La chanteuse a expliqué que cette inquiétude dépasse largement le cadre d’une seule affaire médiatique. Selon elle, les violences faites aux femmes et aux enfants constituent un enjeu de société majeur qui mérite une mobilisation permanente. Si certaines avancées ont été réalisées au fil des années, elle considère qu’il reste encore beaucoup de chemin à parcourir pour garantir une meilleure protection des personnes les plus vulnérables.
Olivia Ruiz : « Pourquoi c’est si compliqué chez nous ? »
Au cours de son intervention, Olivia Ruiz a également pris l’exemple de l’Espagne, un pays qu’elle connaît bien et dont elle suit avec attention les évolutions en matière de protection des femmes et des enfants. Selon elle, plusieurs réformes mises en place ces dernières années démontrent qu’il est possible de faire de cette question une véritable priorité politique et sociale.
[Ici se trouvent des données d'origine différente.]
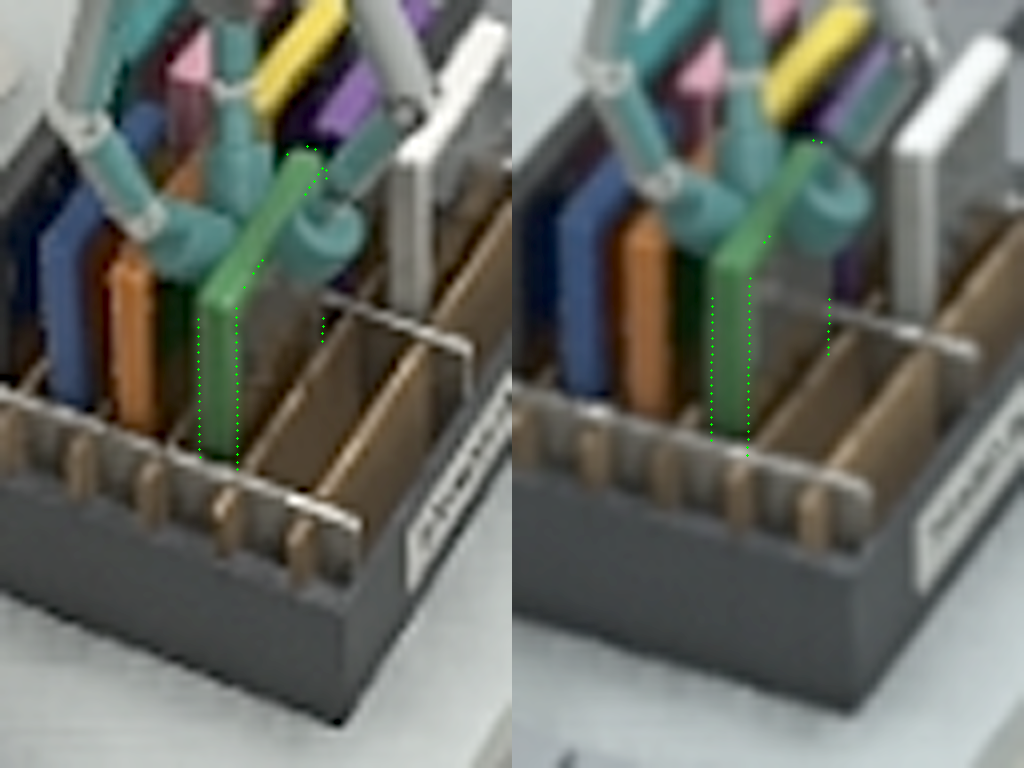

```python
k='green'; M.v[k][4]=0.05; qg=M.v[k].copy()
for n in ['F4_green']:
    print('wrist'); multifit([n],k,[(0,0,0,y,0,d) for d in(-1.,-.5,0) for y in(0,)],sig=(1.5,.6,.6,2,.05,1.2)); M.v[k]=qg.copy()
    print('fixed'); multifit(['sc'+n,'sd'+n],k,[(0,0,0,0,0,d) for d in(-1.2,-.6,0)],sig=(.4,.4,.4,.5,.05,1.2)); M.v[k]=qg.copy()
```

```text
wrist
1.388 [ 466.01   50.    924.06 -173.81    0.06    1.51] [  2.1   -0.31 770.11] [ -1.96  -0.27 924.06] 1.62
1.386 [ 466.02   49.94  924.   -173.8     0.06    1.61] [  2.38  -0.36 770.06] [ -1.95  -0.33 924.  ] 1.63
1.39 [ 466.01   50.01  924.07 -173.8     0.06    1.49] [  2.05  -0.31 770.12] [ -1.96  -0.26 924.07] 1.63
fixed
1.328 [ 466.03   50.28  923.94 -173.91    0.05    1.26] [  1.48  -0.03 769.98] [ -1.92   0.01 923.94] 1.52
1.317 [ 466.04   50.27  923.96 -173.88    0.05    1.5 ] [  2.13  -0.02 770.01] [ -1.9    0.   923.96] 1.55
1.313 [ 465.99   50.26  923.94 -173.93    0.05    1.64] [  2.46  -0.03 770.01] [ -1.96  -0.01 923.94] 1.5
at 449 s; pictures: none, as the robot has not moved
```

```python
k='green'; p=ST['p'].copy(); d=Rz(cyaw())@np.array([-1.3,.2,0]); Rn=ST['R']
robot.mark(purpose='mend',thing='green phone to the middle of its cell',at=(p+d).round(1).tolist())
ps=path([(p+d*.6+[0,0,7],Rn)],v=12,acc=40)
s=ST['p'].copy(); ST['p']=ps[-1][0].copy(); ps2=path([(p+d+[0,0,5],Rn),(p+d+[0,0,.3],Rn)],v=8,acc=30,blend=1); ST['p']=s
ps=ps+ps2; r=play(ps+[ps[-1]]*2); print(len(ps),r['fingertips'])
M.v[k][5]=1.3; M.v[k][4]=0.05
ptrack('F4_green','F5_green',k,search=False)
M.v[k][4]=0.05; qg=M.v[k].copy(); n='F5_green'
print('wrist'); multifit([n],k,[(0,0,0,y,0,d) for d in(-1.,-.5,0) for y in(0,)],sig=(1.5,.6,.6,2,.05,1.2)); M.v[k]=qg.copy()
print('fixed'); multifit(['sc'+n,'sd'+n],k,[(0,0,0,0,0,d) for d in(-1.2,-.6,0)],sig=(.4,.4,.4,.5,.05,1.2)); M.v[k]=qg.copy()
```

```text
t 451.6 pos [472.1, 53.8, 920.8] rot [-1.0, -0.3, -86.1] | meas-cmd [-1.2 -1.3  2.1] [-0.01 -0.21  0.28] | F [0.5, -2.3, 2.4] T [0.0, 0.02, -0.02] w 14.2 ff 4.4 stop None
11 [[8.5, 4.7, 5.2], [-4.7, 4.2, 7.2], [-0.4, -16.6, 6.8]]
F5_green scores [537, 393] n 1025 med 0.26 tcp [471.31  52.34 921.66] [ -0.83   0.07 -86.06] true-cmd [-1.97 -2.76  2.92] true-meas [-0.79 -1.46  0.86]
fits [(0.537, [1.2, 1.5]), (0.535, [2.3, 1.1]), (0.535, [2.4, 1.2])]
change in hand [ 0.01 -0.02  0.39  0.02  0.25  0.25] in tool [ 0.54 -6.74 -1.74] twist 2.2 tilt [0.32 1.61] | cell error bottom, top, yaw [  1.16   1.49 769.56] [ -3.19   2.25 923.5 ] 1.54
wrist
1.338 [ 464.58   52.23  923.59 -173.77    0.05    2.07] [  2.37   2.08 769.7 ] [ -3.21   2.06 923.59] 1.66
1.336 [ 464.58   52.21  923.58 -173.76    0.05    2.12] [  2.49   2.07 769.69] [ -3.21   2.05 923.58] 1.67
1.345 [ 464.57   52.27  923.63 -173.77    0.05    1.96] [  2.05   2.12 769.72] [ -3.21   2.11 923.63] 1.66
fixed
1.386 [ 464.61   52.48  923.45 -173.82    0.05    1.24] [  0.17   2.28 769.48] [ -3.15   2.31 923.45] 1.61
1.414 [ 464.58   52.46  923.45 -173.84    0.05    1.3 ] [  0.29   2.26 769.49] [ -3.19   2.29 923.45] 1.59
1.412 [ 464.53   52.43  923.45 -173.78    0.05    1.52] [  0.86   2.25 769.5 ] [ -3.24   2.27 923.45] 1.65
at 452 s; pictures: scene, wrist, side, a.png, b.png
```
« Il suffit de regarder juste après la frontière. C’est possible de considérer les besoins sociaux d’un pays et de les faire passer avant des besoins parfois économiques ou autres. Pourquoi ce n’est pas possible chez nous ? », s’est-elle interrogée avec une certaine lassitude. Une réflexion qui traduit son incompréhension face aux différences qu’elle perçoit entre les deux pays.
Pour Olivia Ruiz, ces exemples montrent que des solutions existent lorsque la volonté politique est au rendez-vous. Elle estime que les mesures de prévention, l’accompagnement des victimes ainsi que la sensibilisation du grand public devraient bénéficier d’une attention encore plus importante afin d’éviter que de nouveaux drames ne surviennent.
Elle a ensuite conclu son intervention par une question qui résume parfaitement son indignation. « Pourquoi des mamans sont-elles obligées de se rassembler tous les lundis comme si elles n’avaient pas déjà des journées surchargées, simplement pour obtenir une réponse à une nécessité absolue ? Chaque jour, des enfants et des femmes meurent. Ça me dépasse. »
À travers ces mots, l’artiste exprime un profond sentiment d’impuissance face à une situation qu’elle juge insupportable. Son témoignage reflète également la lassitude de nombreuses familles et associations qui réclament depuis plusieurs années des réponses plus fortes pour lutter contre les violences.